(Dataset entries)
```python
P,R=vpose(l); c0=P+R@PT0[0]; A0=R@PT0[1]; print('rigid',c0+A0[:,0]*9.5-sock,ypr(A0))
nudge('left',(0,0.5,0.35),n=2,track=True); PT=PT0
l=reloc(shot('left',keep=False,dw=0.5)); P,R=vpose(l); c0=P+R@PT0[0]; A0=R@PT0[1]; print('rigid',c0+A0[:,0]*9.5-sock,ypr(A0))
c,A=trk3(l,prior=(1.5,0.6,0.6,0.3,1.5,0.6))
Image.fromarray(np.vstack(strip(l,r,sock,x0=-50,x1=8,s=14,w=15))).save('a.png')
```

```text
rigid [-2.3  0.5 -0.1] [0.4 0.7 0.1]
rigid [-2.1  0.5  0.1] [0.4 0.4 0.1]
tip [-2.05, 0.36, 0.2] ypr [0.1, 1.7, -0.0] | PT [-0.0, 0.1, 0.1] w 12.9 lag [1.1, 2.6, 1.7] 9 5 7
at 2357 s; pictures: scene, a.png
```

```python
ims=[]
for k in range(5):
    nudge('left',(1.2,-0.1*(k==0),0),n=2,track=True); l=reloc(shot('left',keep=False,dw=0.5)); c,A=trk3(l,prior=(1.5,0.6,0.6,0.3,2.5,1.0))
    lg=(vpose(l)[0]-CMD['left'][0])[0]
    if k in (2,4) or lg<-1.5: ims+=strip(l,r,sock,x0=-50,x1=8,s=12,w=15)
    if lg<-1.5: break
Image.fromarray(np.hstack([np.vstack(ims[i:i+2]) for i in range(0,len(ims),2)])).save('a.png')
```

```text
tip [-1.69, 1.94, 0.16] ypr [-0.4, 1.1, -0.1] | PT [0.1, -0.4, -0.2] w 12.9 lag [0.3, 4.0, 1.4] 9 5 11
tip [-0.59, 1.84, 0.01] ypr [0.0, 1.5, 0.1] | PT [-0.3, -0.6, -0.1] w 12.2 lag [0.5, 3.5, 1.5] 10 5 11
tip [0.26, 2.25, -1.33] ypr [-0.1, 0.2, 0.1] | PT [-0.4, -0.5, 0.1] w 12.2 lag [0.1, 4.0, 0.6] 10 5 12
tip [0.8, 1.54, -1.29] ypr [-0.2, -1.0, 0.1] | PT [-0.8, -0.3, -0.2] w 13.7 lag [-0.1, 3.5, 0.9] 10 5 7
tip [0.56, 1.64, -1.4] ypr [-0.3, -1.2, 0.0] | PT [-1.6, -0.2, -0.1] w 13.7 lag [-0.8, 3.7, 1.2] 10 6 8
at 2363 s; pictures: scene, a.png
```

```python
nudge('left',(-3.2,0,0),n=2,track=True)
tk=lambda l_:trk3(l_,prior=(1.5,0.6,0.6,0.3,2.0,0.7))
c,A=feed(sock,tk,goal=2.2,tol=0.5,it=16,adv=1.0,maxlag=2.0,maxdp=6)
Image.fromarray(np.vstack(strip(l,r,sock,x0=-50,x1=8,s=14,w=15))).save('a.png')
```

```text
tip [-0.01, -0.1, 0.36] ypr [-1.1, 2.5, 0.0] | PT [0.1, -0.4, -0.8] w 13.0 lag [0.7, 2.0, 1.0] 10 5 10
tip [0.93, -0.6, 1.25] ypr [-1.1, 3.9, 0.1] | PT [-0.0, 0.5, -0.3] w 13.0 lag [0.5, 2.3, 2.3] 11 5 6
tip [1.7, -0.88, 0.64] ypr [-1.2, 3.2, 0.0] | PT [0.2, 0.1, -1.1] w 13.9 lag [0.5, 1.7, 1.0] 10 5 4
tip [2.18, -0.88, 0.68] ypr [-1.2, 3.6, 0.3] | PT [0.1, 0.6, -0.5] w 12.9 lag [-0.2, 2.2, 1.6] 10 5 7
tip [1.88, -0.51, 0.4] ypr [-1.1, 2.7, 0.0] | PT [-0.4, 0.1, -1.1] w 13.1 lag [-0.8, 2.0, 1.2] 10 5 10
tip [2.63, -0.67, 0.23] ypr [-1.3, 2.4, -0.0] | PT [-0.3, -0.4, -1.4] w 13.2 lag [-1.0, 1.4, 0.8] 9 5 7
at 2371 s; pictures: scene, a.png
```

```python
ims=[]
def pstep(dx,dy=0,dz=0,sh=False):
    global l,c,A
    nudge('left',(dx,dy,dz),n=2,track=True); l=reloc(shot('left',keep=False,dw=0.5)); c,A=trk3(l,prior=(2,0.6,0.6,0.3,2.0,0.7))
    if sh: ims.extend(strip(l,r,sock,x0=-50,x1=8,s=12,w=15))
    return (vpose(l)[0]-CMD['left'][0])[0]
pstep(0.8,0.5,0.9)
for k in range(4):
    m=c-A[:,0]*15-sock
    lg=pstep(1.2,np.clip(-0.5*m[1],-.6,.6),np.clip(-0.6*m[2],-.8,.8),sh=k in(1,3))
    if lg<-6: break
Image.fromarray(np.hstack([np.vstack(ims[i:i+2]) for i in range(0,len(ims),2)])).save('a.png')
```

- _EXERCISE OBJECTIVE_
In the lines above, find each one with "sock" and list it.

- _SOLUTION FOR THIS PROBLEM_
P,R=vpose(l); c0=P+R@PT0[0]; A0=R@PT0[1]; print('rigid',c0+A0[:,0]*9.5-sock,ypr(A0))
l=reloc(shot('left',keep=False,dw=0.5)); P,R=vpose(l); c0=P+R@PT0[0]; A0=R@PT0[1]; print('rigid',c0+A0[:,0]*9.5-sock,ypr(A0))
Image.fromarray(np.vstack(strip(l,r,sock,x0=-50,x1=8,s=14,w=15))).save('a.png')
    if k in (2,4) or lg<-1.5: ims+=strip(l,r,sock,x0=-50,x1=8,s=12,w=15)
c,A=feed(sock,tk,goal=2.2,tol=0.5,it=16,adv=1.0,maxlag=2.0,maxdp=6)
Image.fromarray(np.vstack(strip(l,r,sock,x0=-50,x1=8,s=14,w=15))).save('a.png')
    if sh: ims.extend(strip(l,r,sock,x0=-50,x1=8,s=12,w=15))
    m=c-A[:,0]*15-sock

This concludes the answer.